O governo decidiu acelerar a agenda econômica neste segundo semestre. Com a aprovação da Reforma da Previdência praticamente fechada, chegou a hora de botar em prática o plano de desestatização. Dezessete empresas já estão listadas para passarem para o comando da iniciativa privada, entre elas a Casa da Moeda, a Serpro ( Serviço Federal de Processamento de Dado), os Correios e a Eletrobrás.

Finalmente, o Executivo descobriu que não é um bom gestor e que, se é para dar prejuízo ao contribuinte e  ainda oferecer um serviço de má qualidade, melhor repassar para quem sabe administrar e ganhar algum dinheiro com isso. Muita gente no Brasil ainda torce o nariz quando ouve falar em privatização, como se isso fosse algo profano. Puro preconceito. Ao longo do tempo, a experiência tem provado que o que passou para as mãos da iniciativa privada começou a funcionar de forma bem mais eficiente. Quem se lembra da dificuldade que era adquirir uma linha telefônica quando o governo comandava o setor da telefonia? Hoje, as operadoras adulam o consumidor e ainda oferecem várias modalidades de plano com desconto. Nada melhor que a concorrência para estimular o mercado.

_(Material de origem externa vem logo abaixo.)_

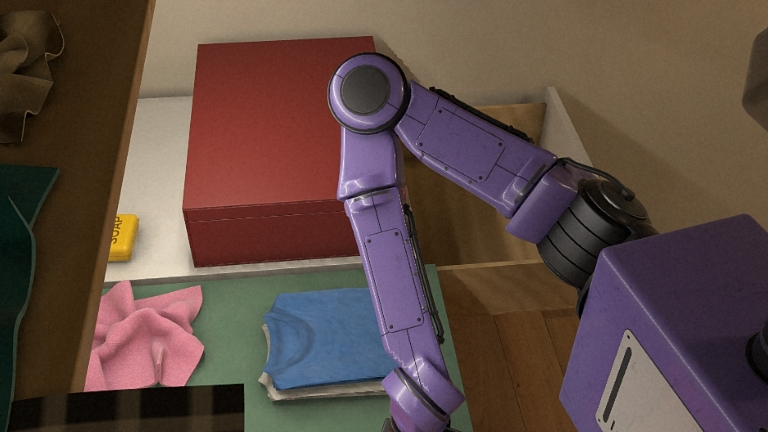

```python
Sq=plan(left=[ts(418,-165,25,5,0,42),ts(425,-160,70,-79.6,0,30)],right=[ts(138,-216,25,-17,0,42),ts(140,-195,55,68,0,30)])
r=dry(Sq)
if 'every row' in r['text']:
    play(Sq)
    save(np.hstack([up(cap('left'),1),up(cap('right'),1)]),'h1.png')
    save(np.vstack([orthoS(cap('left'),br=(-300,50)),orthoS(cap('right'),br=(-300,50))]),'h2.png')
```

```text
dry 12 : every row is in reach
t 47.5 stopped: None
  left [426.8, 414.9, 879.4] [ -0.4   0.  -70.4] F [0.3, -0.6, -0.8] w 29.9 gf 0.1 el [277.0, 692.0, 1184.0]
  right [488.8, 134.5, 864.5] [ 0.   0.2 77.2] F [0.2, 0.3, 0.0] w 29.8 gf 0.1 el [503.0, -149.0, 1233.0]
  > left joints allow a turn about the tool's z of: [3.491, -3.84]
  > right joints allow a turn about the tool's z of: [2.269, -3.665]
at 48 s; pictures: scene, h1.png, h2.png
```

Sem dinheiro para oferecer serviços básicos como segurança, educação ( que chegou a ter seus recursos bloqueados no primeiro semestre) e saúde, o governo vê nas privatizações uma boa oportunidade para assegurar o caixa e, de quebra, melhorar a prestação desses serviços. Fica o Estado com a função de regular o mercado, impedindo abusos e lesões ao consumidor. Além do mais, boa parte dessas estatais funcionava como balcão de empregos e moeda de troca com partidos políticos interessados em dilapidar o patrimônio público, a exemplo do que aconteceu com os Correios.

Com o Estado enxuto, a administração tende a ganhar mais agilidade, focando no que é de responsabilidade essencial ao poder público e acaba com padrinhos políticos que dominam estatais como se fossem um feudo particular para que possa tirar proveito próprio. A Nação agradece.